高壯男人和黃毛都是贊同票,高中生、賣保險的和小眼睛都是被那道凄厲的“兇手”吓到了的,也投贊成票。
而剩下的,聞述、短頭發大姐頭、一個黑長直白裙子小白花,都始終默不作聲。
在現在表決的時候,他們也不能再保持沉默。
大姐頭似笑非笑地瞥了衆人一眼,好像是一同嘲諷了個遍。她最終選擇的是拒絕要投票權。
高壯男人問的時候,她看上去并不想回答,但還是給了一個答案:“我嫌投票麻煩。”
……就是這答案怪敷衍的。
黑長直白裙子小白花看上去很柔弱,看外表是個很符合大家刻板印象裏的江南女子。她怯怯蹲靠着車廂壁,警惕又害怕地看着衆人,選擇了拒絕投票權。

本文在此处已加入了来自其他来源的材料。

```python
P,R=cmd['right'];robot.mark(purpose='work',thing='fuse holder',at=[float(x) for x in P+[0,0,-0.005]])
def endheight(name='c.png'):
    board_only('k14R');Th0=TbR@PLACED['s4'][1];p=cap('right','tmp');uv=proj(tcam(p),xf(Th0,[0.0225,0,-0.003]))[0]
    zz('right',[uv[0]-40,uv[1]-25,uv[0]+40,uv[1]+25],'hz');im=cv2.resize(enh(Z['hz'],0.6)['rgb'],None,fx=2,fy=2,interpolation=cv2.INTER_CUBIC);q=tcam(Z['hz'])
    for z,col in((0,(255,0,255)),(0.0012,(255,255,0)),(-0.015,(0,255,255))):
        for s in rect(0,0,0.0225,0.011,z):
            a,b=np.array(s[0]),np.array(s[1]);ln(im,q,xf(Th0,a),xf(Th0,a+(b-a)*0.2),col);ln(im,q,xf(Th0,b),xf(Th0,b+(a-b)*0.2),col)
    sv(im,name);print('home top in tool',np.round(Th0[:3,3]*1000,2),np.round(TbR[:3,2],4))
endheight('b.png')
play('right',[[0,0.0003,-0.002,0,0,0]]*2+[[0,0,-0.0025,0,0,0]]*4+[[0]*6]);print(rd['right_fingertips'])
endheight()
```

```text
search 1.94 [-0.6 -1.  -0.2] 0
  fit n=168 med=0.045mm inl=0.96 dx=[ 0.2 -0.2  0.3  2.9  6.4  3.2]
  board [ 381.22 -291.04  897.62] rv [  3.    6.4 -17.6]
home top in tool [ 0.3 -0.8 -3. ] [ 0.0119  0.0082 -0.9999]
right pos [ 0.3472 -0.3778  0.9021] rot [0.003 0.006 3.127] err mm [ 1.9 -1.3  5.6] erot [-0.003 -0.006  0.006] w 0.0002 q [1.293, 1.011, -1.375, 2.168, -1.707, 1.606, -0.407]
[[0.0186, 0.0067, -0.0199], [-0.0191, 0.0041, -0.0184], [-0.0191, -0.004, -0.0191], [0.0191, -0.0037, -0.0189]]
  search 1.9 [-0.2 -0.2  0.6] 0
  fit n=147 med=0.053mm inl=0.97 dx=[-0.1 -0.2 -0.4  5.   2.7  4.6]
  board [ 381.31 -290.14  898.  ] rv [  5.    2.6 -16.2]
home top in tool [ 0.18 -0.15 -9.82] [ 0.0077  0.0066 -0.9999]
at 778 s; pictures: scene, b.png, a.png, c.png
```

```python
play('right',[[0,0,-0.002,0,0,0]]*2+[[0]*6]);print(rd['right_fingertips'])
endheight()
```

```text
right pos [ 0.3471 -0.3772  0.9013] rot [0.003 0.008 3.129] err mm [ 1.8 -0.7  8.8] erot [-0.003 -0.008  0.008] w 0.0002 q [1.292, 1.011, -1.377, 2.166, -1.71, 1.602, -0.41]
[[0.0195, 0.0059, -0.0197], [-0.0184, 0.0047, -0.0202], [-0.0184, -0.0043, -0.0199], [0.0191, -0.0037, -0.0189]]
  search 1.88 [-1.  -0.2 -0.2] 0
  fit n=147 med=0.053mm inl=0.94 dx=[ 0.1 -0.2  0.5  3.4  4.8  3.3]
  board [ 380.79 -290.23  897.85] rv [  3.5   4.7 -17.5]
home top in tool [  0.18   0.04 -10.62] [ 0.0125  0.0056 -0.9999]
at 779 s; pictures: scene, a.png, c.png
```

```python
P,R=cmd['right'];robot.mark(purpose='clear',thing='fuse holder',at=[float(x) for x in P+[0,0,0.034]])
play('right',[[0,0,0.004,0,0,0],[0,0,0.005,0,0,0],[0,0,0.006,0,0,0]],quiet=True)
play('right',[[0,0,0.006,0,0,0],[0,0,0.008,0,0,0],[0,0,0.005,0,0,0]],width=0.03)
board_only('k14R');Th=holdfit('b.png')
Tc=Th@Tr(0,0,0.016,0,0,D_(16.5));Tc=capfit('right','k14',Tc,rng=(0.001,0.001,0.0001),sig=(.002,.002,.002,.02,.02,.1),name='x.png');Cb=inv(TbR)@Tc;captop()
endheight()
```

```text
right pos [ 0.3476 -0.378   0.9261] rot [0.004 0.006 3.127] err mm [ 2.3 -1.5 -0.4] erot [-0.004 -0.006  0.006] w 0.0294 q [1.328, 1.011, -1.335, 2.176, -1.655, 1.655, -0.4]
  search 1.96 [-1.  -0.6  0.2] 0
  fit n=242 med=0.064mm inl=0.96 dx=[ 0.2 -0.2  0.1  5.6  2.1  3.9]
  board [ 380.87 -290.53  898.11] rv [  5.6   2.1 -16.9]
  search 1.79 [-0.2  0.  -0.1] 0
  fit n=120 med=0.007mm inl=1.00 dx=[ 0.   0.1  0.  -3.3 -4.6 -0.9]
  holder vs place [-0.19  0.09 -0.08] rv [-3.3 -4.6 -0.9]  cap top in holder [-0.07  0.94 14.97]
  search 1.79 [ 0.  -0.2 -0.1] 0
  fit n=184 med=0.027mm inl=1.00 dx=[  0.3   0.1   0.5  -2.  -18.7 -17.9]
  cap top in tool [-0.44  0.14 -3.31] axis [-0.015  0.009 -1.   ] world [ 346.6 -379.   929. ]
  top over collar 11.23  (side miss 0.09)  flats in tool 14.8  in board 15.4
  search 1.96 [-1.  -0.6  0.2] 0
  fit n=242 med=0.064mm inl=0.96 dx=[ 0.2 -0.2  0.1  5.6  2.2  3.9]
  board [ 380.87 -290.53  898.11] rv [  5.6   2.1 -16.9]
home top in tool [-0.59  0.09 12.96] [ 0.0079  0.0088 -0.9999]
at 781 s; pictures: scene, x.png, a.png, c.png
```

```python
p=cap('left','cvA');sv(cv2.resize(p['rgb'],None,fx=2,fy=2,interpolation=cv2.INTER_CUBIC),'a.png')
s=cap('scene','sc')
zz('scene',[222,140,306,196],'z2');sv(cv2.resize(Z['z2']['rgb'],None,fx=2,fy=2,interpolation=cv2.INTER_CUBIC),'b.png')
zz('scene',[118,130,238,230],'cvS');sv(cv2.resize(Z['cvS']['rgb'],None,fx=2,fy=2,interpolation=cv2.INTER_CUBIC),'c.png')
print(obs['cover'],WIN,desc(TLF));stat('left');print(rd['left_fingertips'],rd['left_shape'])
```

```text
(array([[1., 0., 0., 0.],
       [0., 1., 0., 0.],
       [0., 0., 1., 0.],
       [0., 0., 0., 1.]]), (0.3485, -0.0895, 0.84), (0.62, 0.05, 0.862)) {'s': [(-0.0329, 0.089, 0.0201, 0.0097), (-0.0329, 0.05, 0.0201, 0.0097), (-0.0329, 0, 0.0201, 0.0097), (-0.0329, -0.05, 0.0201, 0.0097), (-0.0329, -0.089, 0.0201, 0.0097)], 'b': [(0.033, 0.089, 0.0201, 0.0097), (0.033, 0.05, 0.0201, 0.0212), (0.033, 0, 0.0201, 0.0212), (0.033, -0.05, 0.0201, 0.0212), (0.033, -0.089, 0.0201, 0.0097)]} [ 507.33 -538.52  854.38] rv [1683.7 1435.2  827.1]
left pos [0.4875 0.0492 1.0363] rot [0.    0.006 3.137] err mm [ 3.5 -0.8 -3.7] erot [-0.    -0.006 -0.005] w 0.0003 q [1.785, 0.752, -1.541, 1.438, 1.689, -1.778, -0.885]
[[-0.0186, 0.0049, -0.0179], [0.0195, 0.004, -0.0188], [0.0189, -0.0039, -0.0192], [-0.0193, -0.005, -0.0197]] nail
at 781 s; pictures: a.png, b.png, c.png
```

她的聲音很小,說理由的時候甚至讓人聽不太清楚:“我不想真正地投死別人。”
這句音量很小的答案激蕩在車廂空間裏。
如果只是靠想法沒有實質性的指認和投票,總會有種“這和我沒有關系”的心思。
但如果投票,那就真正手握別人的殺生大權,從此之後,投對了那倒好,投錯了,那就是真正的兇手,洗不幹淨的。
這句話一出,贊同投票的人的心裏又搖擺不定起來。
高中生突然也舉起手悔票,聲音細微,看上去很不好意思:“那、那我也反對吧。”
黃毛皺着眉,反駁:“但也正是投票,才會讓我們不會因為一瞬的想法而誤指認同伴。有了這個權力,大家都會再三思考自己的選擇,而不是只聽之任之。”
話是這麽說,但高中生還是沒有再倒戈,他一臉抱歉,抱着書包低頭不說話。
接下來就是看聞述的态度了。
所有人的目光都看向正蹲着不知道幹什麽的聞述。